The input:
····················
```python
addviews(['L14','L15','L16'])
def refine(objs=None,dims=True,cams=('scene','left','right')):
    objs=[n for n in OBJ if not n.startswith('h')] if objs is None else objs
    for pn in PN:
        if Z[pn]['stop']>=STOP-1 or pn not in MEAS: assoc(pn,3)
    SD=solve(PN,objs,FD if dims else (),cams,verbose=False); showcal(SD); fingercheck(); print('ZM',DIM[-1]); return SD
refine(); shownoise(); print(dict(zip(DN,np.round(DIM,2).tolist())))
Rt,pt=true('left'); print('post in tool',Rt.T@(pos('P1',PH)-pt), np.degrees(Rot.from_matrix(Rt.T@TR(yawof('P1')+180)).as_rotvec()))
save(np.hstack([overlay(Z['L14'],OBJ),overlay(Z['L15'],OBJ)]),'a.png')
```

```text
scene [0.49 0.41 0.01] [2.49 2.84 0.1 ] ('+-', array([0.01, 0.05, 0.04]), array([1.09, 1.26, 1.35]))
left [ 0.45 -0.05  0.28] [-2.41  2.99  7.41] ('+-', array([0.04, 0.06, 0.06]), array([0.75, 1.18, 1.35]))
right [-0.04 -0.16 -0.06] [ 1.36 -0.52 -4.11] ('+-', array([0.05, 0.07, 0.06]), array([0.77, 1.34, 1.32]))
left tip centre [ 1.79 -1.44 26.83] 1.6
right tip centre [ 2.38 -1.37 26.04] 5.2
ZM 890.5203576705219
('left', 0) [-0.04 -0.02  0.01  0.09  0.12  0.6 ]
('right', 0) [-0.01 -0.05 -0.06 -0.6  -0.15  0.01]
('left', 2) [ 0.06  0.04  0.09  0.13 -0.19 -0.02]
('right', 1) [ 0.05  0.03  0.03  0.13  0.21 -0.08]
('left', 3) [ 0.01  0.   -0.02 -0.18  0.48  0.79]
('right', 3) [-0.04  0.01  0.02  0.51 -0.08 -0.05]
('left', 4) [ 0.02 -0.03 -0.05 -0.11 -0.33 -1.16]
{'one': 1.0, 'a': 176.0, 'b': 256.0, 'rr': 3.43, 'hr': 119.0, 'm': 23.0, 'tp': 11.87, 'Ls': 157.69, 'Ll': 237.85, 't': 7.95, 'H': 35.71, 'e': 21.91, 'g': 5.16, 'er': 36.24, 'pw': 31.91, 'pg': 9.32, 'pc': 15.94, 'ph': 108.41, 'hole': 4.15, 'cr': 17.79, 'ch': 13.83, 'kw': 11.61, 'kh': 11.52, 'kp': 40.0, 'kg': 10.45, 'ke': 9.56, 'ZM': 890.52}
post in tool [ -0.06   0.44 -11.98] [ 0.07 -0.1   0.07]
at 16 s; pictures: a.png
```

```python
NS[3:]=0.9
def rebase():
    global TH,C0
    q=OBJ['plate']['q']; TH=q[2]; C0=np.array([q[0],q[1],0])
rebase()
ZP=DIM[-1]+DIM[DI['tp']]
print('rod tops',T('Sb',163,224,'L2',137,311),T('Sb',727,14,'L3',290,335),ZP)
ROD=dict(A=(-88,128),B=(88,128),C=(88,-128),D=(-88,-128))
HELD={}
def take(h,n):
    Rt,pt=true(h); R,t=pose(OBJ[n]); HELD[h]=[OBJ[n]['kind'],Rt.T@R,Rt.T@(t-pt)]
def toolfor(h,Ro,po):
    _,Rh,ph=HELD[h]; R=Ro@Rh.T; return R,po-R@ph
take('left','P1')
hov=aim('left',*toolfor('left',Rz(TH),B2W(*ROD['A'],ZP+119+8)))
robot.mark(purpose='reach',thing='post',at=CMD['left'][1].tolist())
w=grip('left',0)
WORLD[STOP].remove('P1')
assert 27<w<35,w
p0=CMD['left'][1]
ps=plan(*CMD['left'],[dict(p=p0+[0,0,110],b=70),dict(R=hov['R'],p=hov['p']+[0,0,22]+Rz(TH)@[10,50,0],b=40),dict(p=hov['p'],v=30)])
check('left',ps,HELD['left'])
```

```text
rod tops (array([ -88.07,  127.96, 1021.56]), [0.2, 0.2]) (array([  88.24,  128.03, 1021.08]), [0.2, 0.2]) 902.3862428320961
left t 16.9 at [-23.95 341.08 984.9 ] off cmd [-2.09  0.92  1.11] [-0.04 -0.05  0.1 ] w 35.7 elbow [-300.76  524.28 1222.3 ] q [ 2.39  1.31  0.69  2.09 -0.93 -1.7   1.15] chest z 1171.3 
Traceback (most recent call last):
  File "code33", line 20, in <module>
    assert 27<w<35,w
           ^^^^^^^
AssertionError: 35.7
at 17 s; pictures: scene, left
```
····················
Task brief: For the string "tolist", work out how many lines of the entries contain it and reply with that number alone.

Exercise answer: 2